Katimavik killed for 'ideological' reasons, Trudeau says
Ending program 'one of the easiest decisions I've ever made,' Heritage Minister says
The Katimavik youth program, which provides thousands of hours of volunteer service in vulnerable communities and gives young Canadians work experience, is being cut because it was created by a Liberal government, Liberal MP Justin Trudeau says.
The elimination of the program, created in 1977 under the government of Trudeau's father, Pierre Trudeau, was announced in Finance Minister Jim Flaherty's March 29 budget.
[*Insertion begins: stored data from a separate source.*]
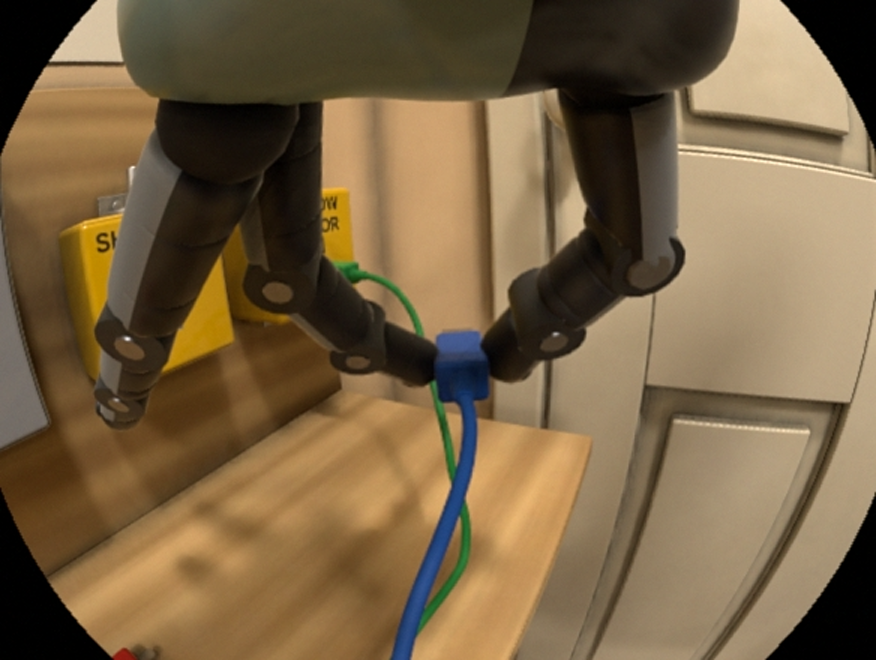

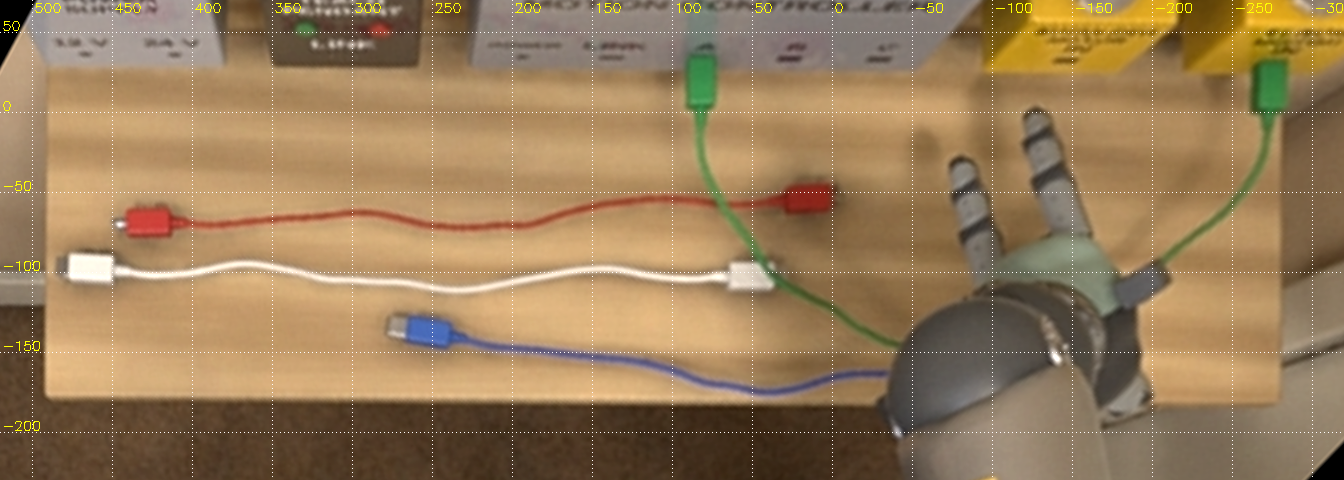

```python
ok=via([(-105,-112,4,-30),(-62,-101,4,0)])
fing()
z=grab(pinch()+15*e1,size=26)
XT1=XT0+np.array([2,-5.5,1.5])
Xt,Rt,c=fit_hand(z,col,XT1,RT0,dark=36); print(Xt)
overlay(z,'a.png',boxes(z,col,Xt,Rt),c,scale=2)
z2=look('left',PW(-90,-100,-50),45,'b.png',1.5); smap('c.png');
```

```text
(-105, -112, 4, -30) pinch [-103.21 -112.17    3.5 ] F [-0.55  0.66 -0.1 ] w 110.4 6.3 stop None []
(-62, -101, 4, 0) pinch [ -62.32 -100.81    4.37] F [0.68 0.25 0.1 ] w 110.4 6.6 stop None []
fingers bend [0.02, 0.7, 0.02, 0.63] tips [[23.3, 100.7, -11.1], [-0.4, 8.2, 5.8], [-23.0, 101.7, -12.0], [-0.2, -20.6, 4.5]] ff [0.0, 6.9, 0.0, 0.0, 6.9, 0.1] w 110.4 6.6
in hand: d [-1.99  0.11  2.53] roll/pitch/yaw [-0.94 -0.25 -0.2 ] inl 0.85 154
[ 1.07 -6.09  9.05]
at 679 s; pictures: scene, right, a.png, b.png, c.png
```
The program sends 1,100 young people to volunteer with local partner agencies in communities across the country.
The budget said the government would instead continue to "fund programs that benefit large numbers of young people at a reasonable cost rather than concentrating available funding on a very small number of participants at an excessive per-person cost."
But Trudeau took aim at that argument Thursday, comparing Katimavik's $14-million annual funding to the $207-million Canadian Cadets program under the Department of Defence, which he called a "wonderful" program that had not been cut. Katimavik's cost of $2,000 per month per participant compares favourably with the cadets program's monthly cost of $4,000 per participant, he said.
Trudeau said the government's own review of the Katimavik program described it as valuable and a fit with the government's priorities.
"So why is this government cutting the program? It has the unfortunate ... and fatal flaw of having been created under a Liberal prime minister by someone who became a Liberal senator. That's the problem with Katimavik," Trudeau said.
'One of the easiest decisions'
Asked about the decision in the House of Commons Thursday, Heritage Minister James Moore said his department would continue to fund other programs for youth, but Katimavik was too expensive at more than $28,000 per participant and had a one-third dropout rate.
"[Katimavik] received up to $21 million a year from taxpayers for the past 30 years. As a minister of Canadian Heritage, you have to make some tough decisions and some easy decisions," Moore told MPs.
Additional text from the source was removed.